U.S. Dollar May Decline Against Euro This Week, Survey Suggests

Sept. 1 (Bloomberg) -- The dollar may decline against the euro this week on speculation a 7 percent rise in the U.S. currency in the past three months overstates prospects for U.S. economic growth, according to a survey by Bloomberg News.

Almost half of the 33 analysts, traders and investors polled from Tokyo to New York on Friday recommended selling the U.S. currency against the euro, up from about 9 percent a week ago. The dollar has strengthened to $1.0984 from a record low of $1.1933 per euro on May 27 as economic reports pointed to faster economic growth.

``The dollar has rallied as much as it can for now on improvement in the U.S. economic outlook,'' said Michael Woolfolk, a currency strategist at the Bank of New York, the world's second largest custodian of investor assets.

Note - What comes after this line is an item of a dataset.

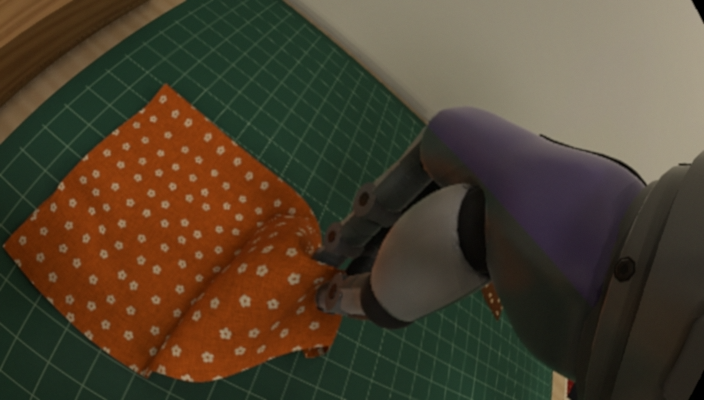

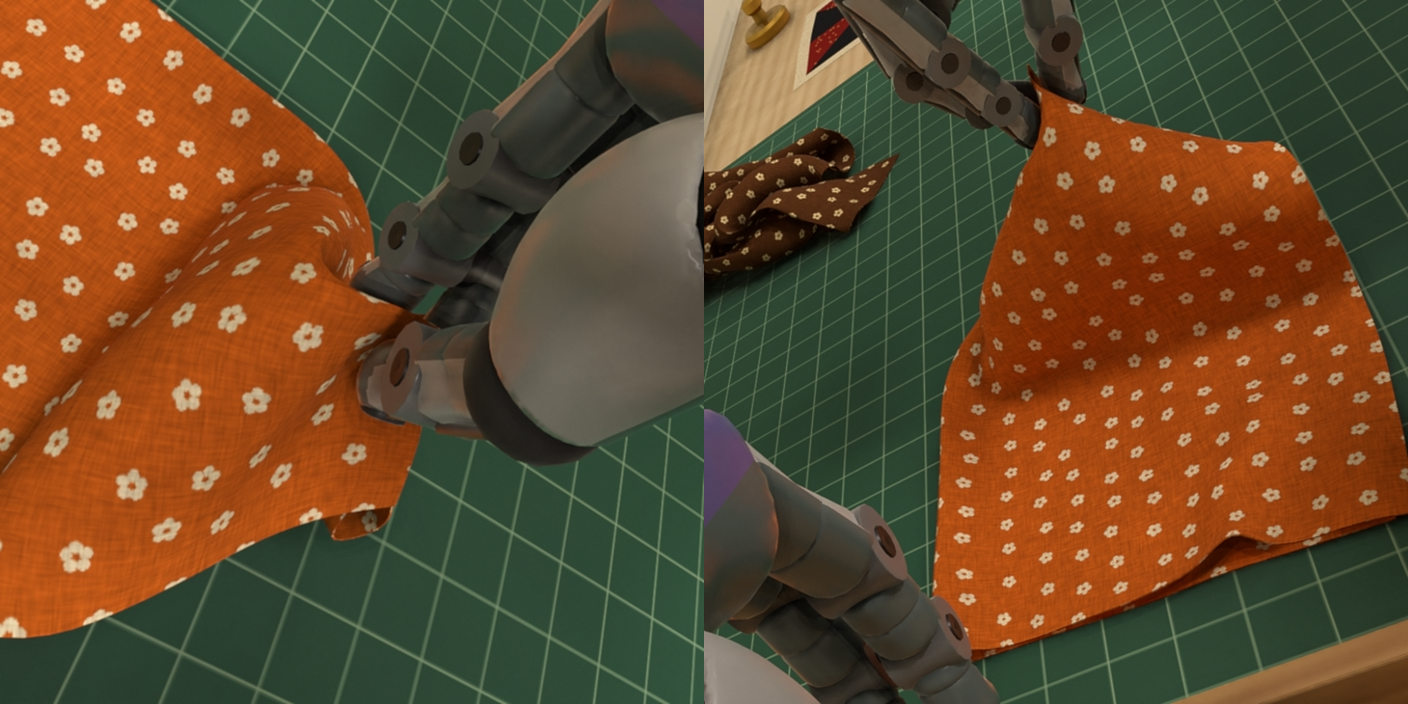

Woolfolk, based in New York, was among those who predicted a drop in the dollar this week.

Against the euro, the dollar fell for the first week in three last week, declining about 1 percent as of Friday from $1.1507 the week before. The slide was contrary to the results of a Bloomberg survey the previous week, in which 74 percent of people polled recommended buying the dollar.

Compared with the yen, the U.S. currency fell 0.6 percent last week to a three-month low of 116.65 yen. Participants in the survey were divided as to whether to buy the yen this week.

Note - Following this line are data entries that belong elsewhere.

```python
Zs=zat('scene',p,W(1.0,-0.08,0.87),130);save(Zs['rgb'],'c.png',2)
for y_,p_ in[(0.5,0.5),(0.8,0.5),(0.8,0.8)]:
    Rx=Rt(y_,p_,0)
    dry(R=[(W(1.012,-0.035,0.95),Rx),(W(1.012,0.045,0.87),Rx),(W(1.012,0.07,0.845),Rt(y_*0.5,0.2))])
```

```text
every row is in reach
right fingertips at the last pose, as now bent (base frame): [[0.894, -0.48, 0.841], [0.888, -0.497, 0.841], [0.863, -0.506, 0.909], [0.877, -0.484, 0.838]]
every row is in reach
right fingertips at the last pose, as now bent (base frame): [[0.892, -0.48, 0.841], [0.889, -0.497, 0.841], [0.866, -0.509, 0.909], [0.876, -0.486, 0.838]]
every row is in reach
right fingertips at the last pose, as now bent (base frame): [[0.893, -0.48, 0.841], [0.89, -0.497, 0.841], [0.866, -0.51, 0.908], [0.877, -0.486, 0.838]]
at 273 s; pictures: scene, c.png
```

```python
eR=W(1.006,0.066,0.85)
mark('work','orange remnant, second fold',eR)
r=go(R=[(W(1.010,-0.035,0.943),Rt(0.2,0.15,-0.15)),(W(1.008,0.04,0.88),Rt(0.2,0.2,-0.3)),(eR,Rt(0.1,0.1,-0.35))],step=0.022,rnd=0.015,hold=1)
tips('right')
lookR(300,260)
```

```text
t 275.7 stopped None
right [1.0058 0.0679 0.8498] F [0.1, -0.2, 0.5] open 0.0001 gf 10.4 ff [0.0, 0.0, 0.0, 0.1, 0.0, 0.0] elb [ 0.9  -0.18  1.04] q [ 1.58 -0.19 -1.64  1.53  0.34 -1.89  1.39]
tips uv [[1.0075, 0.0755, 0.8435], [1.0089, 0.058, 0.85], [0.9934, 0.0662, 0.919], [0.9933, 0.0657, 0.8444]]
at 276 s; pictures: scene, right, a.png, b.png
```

Traders may focus on any remarks by U.S. Treasury Secretary John Snow, who will meet with Japanese officials this week. The Treasury has said Snow, who voiced a preference for minimal meddling with exchange rates, will discuss currencies in Tokyo and Beijing on his Asian trip.

`Less Impact'

The U.S. economy may grow at a 3.6 percent annual pace in the current quarter and at a 3.7 percent rate in the final three months, according to the median forecast of economists in a Bloomberg News survey.

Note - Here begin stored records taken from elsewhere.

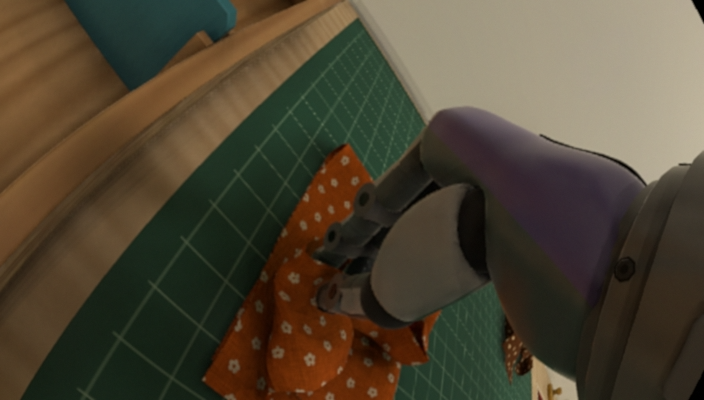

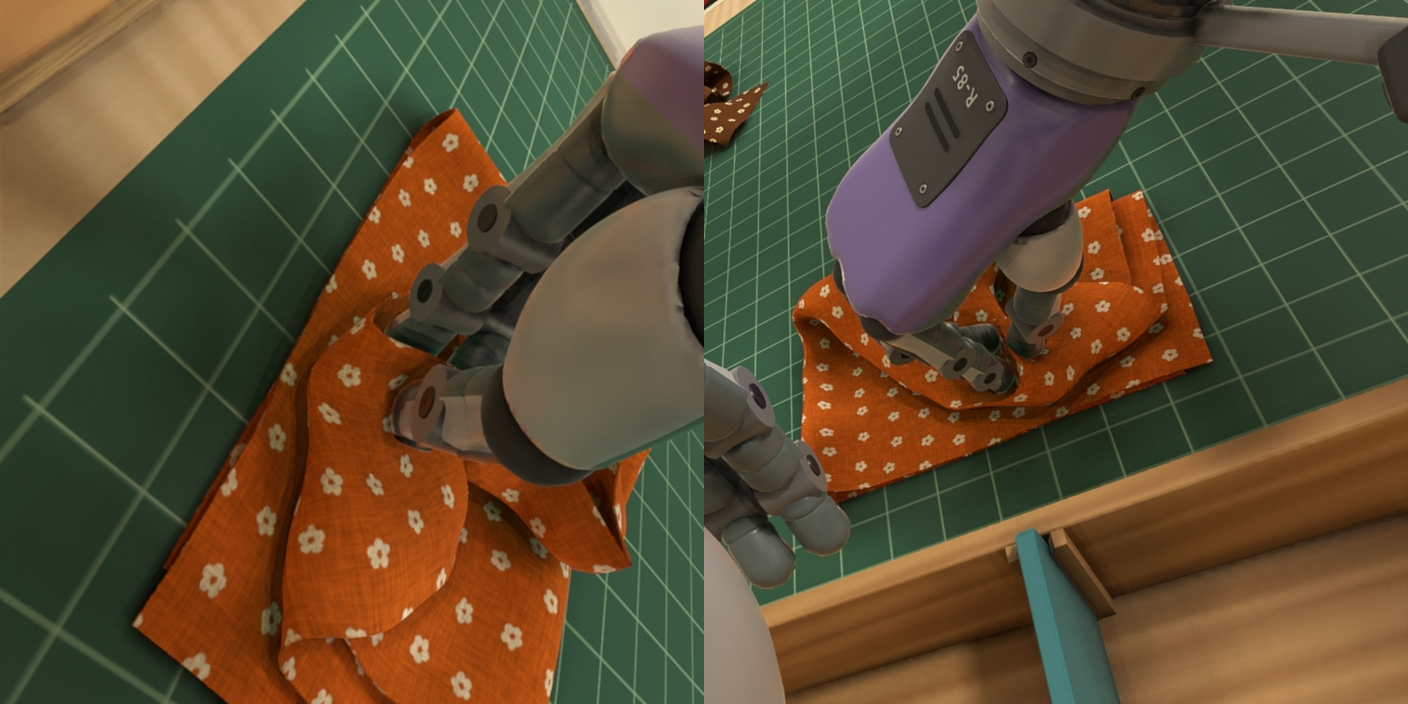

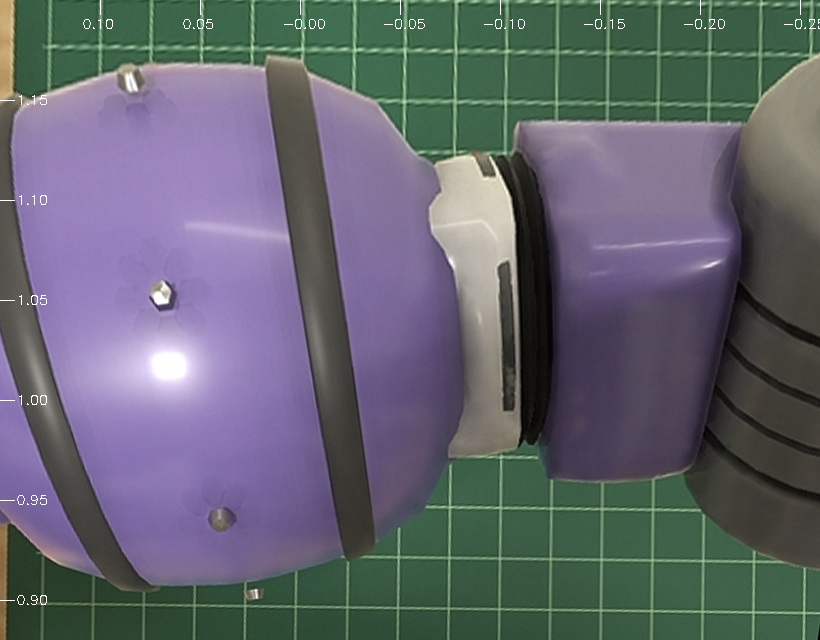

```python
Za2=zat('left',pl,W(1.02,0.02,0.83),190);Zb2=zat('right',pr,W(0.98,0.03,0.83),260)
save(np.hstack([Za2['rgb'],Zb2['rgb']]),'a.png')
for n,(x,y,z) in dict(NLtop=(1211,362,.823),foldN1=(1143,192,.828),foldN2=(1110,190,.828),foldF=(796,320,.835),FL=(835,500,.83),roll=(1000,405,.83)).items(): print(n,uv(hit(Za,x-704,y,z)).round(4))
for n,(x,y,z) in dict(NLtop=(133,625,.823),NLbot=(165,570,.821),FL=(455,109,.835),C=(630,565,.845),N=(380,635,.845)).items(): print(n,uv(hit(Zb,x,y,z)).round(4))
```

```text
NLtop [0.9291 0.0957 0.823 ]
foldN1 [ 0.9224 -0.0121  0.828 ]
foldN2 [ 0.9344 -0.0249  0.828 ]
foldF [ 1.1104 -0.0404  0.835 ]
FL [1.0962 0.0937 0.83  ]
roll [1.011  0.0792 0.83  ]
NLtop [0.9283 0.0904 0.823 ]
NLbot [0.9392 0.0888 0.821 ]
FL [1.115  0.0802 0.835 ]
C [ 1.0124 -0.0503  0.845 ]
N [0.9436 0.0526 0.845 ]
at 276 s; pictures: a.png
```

Investors are ``coming to terms with the likelihood of a pretty robust'' growth rate in the second half, said Nicholas Pifer, head of global fixed income at American Express Co. in Minneapolis, which manages about $220 billion in assets.

As a result, figures pointing to an accelerating expansion ``seem to be having less impact in supporting the dollar,'' said Pifer. It may drop to $1.1150 per euro this week, he said.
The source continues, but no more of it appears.